The two old friends, yelling and screaming, found it impossible to end their hugging. With their rotund physiques, their hugs made it all but impossible to identify what part of the mound of black and white flesh was Miss Lena, and what part was my mother.
“Oh, Miss Edna, it’s plain heaven to see you again! It’s really you! You ain’t foolin’, it’s you!”
“Miss Lena, it’s been years, and the first person I see on the Square is you! You’re a real blessing!”
Aunt Molly, in a scolding manner and loud enough for both women to hear, said to her sister, “Edna, for goodness sake, you are not out there in California! Don’t you realize where you are?”

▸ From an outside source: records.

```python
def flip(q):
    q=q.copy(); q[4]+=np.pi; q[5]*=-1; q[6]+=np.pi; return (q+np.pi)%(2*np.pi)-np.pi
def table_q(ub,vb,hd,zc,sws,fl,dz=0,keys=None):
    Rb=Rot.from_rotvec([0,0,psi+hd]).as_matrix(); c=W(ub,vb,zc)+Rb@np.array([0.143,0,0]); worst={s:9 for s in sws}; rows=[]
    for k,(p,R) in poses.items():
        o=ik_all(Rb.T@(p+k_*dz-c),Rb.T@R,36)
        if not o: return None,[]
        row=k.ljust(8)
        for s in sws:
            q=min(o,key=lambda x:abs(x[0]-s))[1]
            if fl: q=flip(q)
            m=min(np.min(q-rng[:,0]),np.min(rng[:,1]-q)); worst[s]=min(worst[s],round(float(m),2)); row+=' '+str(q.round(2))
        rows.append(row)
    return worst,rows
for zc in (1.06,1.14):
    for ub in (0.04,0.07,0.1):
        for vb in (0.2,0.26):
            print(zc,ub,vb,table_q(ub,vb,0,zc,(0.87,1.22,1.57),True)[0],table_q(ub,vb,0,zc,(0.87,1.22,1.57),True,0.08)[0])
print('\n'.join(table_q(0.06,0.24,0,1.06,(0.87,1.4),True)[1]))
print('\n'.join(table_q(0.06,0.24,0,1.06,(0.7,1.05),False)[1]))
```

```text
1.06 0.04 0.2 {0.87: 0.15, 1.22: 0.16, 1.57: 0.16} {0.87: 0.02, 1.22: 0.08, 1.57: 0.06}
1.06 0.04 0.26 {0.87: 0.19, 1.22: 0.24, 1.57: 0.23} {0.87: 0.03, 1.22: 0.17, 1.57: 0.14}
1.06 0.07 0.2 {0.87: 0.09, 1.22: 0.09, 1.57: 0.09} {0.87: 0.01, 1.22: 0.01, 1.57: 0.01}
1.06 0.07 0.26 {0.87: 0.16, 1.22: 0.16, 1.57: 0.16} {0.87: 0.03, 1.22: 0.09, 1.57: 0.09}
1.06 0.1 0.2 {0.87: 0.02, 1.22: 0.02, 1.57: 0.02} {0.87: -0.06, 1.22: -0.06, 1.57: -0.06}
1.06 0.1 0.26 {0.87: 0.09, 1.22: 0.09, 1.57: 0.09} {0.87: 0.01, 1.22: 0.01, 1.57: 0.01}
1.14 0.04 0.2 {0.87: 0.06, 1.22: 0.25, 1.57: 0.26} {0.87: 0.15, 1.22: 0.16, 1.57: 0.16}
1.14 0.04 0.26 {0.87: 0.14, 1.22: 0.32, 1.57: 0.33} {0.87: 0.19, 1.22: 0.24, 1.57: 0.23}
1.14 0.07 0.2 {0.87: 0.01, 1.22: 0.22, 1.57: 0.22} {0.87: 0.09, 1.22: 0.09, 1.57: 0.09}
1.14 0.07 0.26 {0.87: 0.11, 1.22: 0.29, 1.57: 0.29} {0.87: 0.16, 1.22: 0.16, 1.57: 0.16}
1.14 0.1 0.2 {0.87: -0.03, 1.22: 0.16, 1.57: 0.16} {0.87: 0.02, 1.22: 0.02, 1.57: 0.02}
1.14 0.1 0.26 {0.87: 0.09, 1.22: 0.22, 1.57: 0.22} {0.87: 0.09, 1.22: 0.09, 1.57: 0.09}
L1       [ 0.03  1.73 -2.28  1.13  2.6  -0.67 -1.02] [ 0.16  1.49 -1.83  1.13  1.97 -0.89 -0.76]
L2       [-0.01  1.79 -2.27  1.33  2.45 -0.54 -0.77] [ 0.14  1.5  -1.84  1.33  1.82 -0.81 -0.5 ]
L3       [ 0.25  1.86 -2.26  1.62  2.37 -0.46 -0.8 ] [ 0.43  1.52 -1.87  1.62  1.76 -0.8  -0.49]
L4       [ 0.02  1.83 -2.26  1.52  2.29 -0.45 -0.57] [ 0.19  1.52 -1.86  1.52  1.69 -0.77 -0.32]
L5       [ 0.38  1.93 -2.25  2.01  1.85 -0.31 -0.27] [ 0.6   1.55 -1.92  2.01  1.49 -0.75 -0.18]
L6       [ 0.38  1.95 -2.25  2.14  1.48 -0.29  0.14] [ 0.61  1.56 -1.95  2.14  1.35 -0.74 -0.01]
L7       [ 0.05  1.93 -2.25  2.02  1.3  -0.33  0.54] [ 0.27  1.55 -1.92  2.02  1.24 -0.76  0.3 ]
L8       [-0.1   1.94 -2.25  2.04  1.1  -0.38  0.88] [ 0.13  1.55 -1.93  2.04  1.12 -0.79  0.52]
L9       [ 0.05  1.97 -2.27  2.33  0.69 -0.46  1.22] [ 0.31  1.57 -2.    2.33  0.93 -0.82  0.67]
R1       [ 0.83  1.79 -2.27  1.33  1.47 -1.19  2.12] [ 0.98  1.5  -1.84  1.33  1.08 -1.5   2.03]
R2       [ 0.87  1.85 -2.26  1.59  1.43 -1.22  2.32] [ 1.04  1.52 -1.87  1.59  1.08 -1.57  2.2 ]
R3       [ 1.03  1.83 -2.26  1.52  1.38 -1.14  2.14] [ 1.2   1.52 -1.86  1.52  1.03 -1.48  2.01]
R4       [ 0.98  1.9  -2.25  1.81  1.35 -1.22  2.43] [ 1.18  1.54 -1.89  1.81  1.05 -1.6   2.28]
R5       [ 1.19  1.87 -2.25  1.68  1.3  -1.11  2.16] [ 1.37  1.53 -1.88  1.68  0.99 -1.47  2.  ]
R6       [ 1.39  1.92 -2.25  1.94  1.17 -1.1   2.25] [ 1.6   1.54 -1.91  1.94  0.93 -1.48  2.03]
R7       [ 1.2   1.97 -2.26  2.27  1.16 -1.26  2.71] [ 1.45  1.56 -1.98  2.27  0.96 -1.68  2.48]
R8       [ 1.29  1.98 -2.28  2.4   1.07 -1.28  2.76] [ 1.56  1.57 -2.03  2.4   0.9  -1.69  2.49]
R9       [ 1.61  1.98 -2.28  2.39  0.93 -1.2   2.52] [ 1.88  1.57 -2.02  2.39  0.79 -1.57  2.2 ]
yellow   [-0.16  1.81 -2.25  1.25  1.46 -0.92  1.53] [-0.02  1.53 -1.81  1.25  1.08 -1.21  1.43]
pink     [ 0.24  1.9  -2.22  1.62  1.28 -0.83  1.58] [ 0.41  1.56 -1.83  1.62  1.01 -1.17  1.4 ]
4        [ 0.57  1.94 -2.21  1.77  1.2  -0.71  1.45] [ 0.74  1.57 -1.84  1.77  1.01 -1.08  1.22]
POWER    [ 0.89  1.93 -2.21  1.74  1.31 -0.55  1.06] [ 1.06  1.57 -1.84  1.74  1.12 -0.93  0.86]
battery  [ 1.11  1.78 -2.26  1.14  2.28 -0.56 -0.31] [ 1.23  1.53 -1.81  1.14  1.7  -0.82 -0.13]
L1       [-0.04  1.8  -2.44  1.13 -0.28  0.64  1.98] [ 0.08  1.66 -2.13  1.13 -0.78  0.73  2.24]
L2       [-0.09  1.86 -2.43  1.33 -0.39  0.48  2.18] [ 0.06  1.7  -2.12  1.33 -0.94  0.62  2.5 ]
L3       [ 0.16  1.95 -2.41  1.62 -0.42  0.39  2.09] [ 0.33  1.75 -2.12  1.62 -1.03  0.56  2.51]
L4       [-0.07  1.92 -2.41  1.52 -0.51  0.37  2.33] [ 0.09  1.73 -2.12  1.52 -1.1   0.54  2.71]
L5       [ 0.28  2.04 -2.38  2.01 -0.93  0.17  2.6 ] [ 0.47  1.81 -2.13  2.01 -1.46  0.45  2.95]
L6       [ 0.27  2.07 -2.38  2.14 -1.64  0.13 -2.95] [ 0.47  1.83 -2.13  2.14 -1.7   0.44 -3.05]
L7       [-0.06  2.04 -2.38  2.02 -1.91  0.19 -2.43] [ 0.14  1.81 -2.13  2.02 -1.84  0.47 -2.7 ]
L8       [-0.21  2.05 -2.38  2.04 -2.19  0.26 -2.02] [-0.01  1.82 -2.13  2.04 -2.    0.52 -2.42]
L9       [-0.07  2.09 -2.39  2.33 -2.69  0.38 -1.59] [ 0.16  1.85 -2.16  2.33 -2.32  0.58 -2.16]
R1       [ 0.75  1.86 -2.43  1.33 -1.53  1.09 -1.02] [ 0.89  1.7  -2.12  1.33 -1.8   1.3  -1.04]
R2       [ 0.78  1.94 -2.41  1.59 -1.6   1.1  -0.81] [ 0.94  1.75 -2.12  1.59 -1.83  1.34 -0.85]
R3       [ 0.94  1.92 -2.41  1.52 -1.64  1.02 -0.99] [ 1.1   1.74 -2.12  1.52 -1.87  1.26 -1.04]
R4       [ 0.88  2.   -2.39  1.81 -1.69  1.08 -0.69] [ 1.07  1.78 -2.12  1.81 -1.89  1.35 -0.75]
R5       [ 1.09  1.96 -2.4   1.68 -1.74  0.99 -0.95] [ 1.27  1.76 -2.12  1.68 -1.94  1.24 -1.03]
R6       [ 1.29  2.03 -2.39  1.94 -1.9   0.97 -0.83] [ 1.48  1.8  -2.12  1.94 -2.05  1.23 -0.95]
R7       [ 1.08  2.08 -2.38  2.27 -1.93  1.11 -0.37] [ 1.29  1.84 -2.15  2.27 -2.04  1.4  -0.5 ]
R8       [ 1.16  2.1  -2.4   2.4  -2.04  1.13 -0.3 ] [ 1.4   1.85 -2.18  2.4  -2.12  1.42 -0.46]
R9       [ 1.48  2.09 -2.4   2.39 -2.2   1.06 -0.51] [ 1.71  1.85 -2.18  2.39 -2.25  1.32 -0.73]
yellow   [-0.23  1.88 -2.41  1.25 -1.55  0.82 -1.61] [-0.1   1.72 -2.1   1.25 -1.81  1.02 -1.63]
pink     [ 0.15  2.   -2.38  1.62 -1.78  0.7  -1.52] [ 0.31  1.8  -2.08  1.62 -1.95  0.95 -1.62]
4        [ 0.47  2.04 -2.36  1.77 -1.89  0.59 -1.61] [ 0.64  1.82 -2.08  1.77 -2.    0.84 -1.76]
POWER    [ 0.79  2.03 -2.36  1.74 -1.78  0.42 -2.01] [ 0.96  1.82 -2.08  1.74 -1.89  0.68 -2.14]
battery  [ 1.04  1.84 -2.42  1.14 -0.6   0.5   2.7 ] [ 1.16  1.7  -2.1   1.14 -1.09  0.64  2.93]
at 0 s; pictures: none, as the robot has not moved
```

My mother and her friend ignored Aunt Molly’s admonition. I’m not sure that Aunt Molly’s judgmental words were even heard by the intended hearers. They were both consumed by the emotion of the moment. I was duly impressed that Miss Lena, upon spotting my brother and me, pointed to me and exclaimed, “There’s your baby, your youngest! He’s the one who weighed ‘leven pounds and ‘leven ounces when you borned him! Miss Edna, lets you and me set down on that bench over yonder and jabber awhile.”
If Mom and Miss Lena’s hearts had had windows, and if Aunt Molly had peered through those windows, she would have seen hearts overflowing with love. She would have seen hearts that at that moment in time were colorblind. Their hearts were only perceiving the color of love. It was a beautiful tableau. The scene on the sidewalk on the Square, in that small southern town, made Jim Crow so utterly ludicrous.
Two years ago, my wife and I were in DeWitt. We were walking by an elementary school where the school children were at play. My focus was drawn to two little girls laughing and being silly as they played on a teeter-totter. On one end of the seesaw was a cute blond-haired girl. But guess what! On the other end of the apparatus was an equally attractive African-American girl with long black pigtails and a fetching smile.
I observed the two exuberant schoolgirls holding hands as they ran in response to the tardy bell to greet their African-American teacher. I like to think that the grip of their little hands was a wee bit more firm as a result of Miss Lena and my mother’s planting a seed of love on the Square way back in 1950.